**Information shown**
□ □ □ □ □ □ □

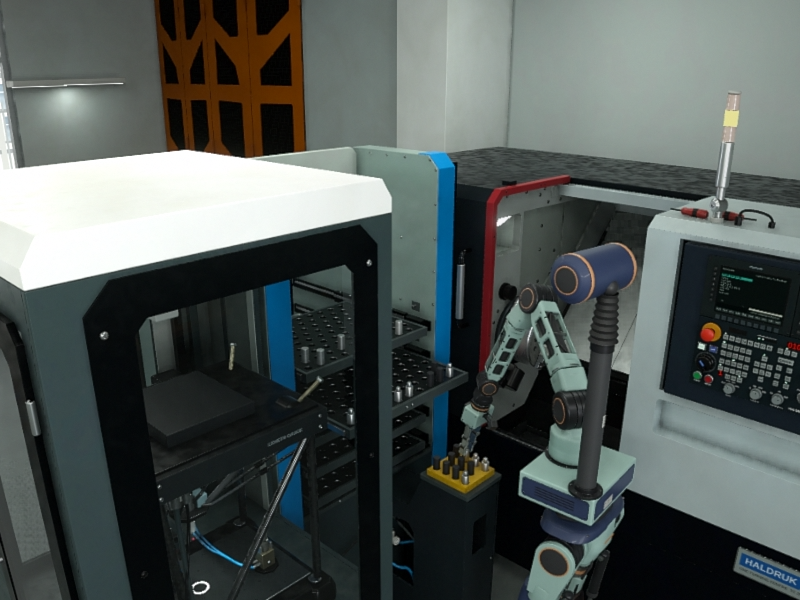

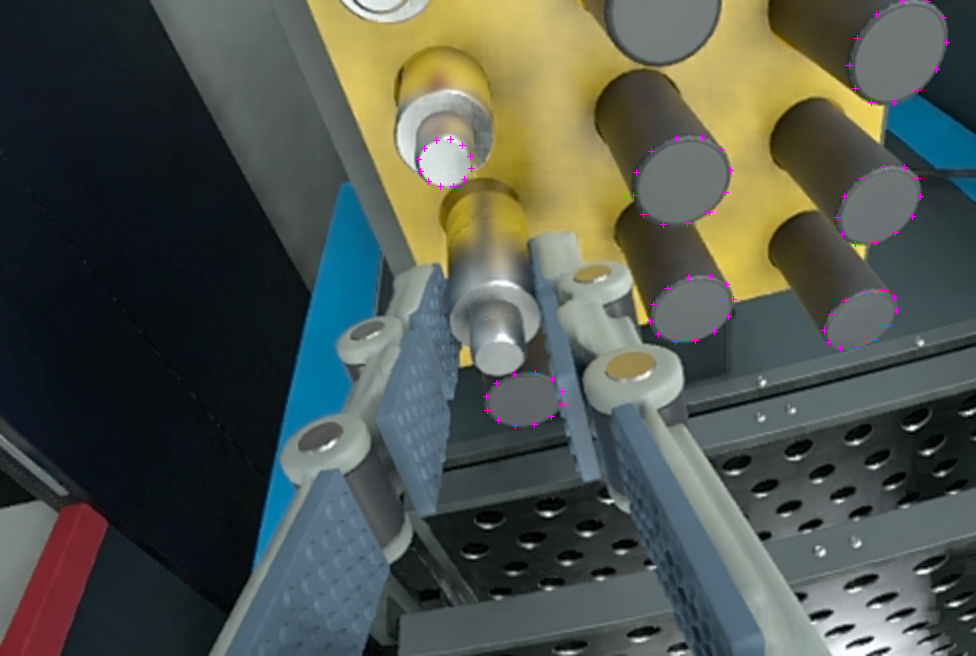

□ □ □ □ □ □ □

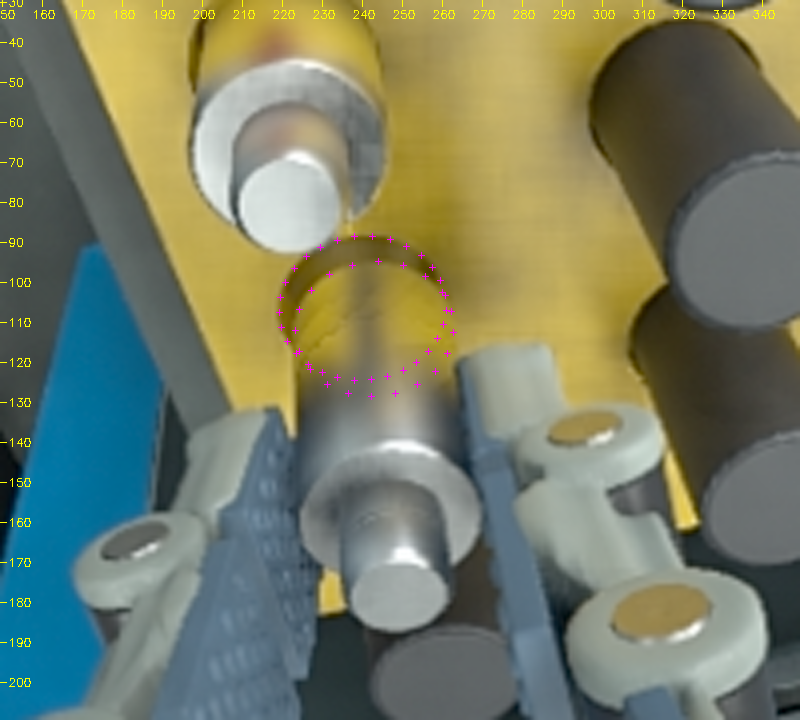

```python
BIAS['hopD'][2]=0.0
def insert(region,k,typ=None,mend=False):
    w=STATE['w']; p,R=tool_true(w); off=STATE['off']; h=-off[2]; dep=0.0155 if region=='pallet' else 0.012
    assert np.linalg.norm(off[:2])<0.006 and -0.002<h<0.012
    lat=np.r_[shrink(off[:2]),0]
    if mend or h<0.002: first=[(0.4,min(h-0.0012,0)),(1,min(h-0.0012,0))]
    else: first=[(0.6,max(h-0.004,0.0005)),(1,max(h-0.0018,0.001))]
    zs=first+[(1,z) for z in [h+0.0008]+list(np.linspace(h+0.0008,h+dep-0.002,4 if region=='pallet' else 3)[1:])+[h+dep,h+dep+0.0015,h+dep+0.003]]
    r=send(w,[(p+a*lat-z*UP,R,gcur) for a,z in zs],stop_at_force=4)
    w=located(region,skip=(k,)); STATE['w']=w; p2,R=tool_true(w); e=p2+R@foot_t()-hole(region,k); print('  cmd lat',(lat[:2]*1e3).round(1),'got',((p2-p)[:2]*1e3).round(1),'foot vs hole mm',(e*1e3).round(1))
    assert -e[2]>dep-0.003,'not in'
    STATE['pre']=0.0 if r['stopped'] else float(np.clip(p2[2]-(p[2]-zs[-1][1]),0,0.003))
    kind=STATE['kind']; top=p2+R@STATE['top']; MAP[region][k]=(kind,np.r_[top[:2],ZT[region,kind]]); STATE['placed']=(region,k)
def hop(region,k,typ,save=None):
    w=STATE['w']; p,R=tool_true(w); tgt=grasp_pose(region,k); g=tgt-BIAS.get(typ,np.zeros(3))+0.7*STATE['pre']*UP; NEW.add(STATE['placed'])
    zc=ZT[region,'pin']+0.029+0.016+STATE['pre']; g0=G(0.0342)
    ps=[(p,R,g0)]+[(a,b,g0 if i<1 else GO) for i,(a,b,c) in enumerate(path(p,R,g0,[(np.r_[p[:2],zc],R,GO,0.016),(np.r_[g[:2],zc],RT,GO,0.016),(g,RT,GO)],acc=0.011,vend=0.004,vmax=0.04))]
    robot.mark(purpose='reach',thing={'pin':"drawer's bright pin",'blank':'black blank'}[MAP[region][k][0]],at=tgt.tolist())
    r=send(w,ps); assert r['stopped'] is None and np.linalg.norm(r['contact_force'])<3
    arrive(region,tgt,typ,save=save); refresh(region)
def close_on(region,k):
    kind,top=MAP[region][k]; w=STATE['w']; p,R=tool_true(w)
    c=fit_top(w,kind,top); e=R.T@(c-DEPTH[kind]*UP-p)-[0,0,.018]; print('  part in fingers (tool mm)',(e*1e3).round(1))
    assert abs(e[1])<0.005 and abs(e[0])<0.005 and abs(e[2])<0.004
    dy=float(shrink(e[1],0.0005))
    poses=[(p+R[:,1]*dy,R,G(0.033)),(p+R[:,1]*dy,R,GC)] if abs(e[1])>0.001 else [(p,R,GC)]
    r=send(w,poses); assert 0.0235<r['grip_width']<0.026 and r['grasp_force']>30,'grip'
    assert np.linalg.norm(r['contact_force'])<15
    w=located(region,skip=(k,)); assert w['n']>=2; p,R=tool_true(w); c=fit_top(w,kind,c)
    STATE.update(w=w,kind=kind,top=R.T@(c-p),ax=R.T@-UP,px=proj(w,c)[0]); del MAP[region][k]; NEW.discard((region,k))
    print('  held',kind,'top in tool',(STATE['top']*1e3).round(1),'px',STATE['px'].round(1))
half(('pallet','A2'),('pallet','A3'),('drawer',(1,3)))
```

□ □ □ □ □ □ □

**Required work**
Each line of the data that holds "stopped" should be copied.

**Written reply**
    STATE['pre']=0.0 if r['stopped'] else float(np.clip(p2[2]-(p[2]-zs[-1][1]),0,0.003))
    r=send(w,ps); assert r['stopped'] is None and np.linalg.norm(r['contact_force'])<3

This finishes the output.